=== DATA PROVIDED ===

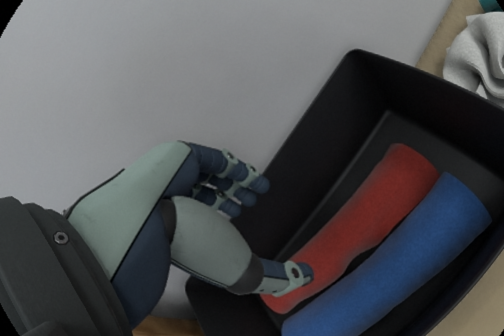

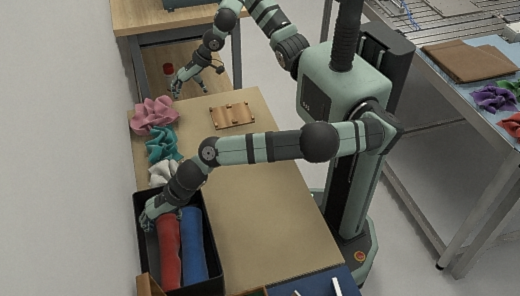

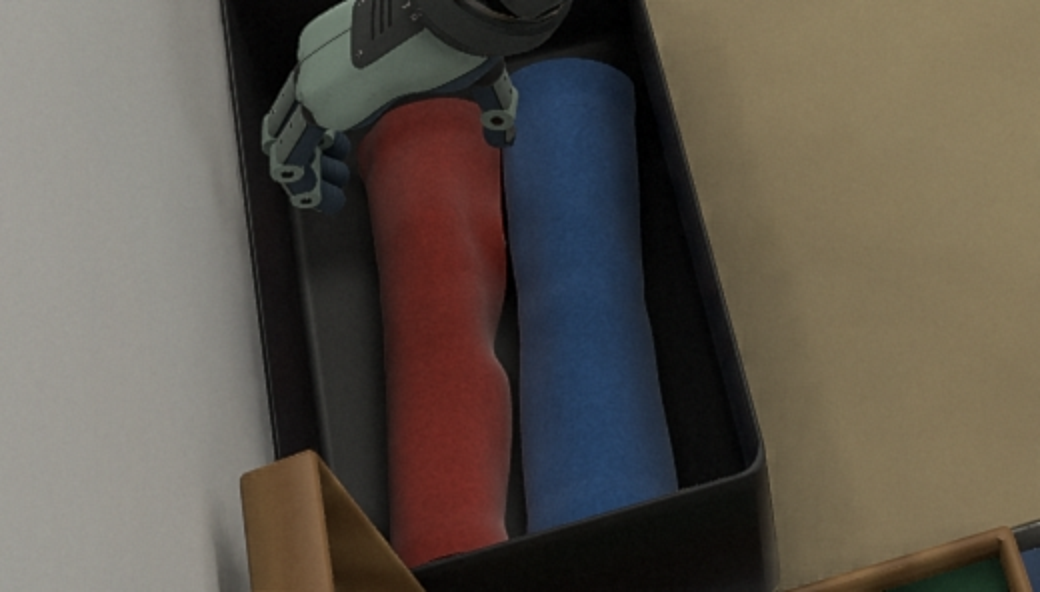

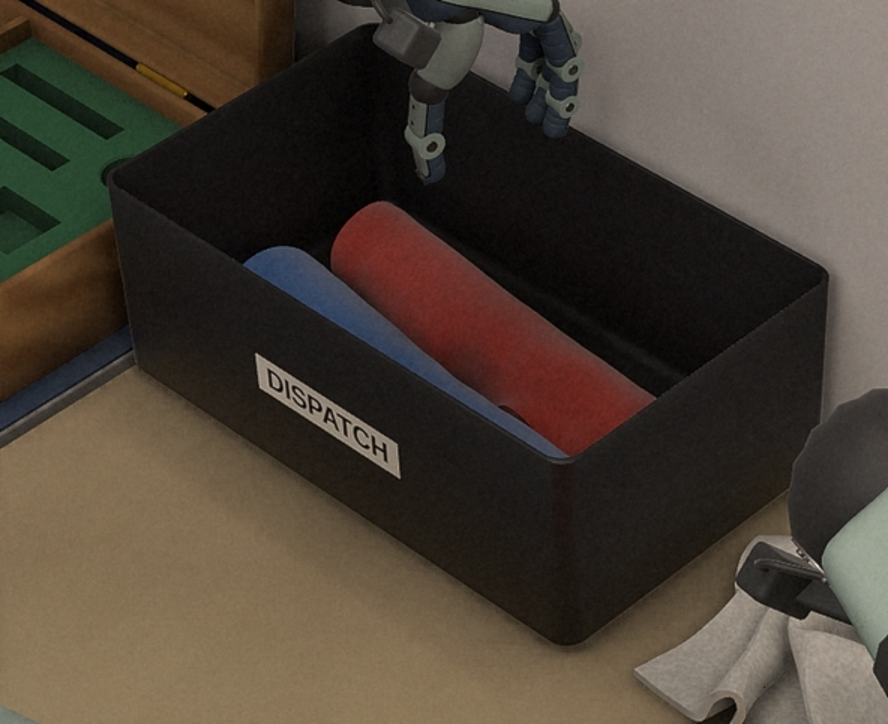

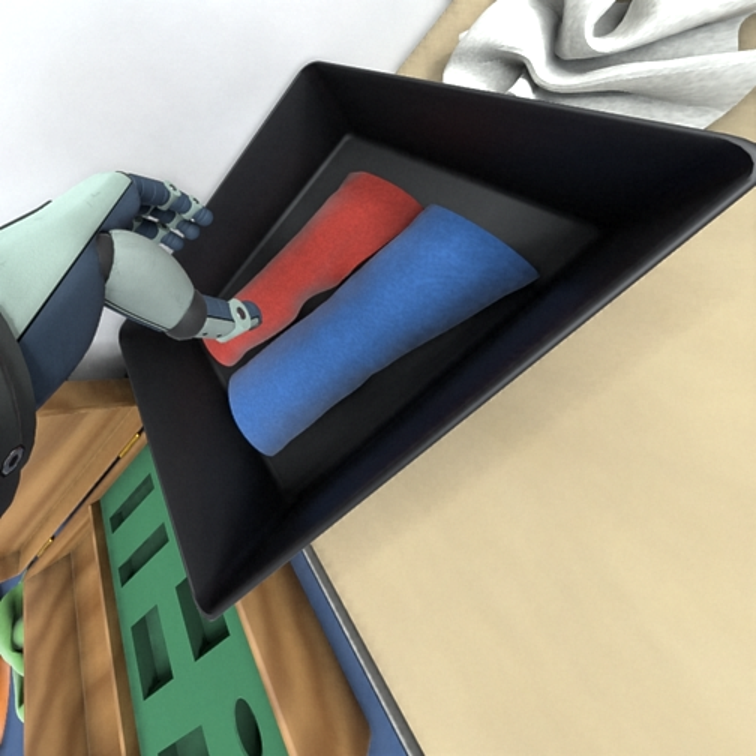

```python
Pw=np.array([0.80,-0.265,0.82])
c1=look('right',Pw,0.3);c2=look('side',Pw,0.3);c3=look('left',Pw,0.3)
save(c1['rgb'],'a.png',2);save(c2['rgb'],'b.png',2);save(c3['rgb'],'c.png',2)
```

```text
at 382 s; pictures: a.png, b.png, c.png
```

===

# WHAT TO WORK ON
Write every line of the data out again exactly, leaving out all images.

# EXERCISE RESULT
```python
Pw=np.array([0.80,-0.265,0.82])
c1=look('right',Pw,0.3);c2=look('side',Pw,0.3);c3=look('left',Pw,0.3)
save(c1['rgb'],'a.png',2);save(c2['rgb'],'b.png',2);save(c3['rgb'],'c.png',2)
```

```text
at 382 s; pictures: a.png, b.png, c.png
```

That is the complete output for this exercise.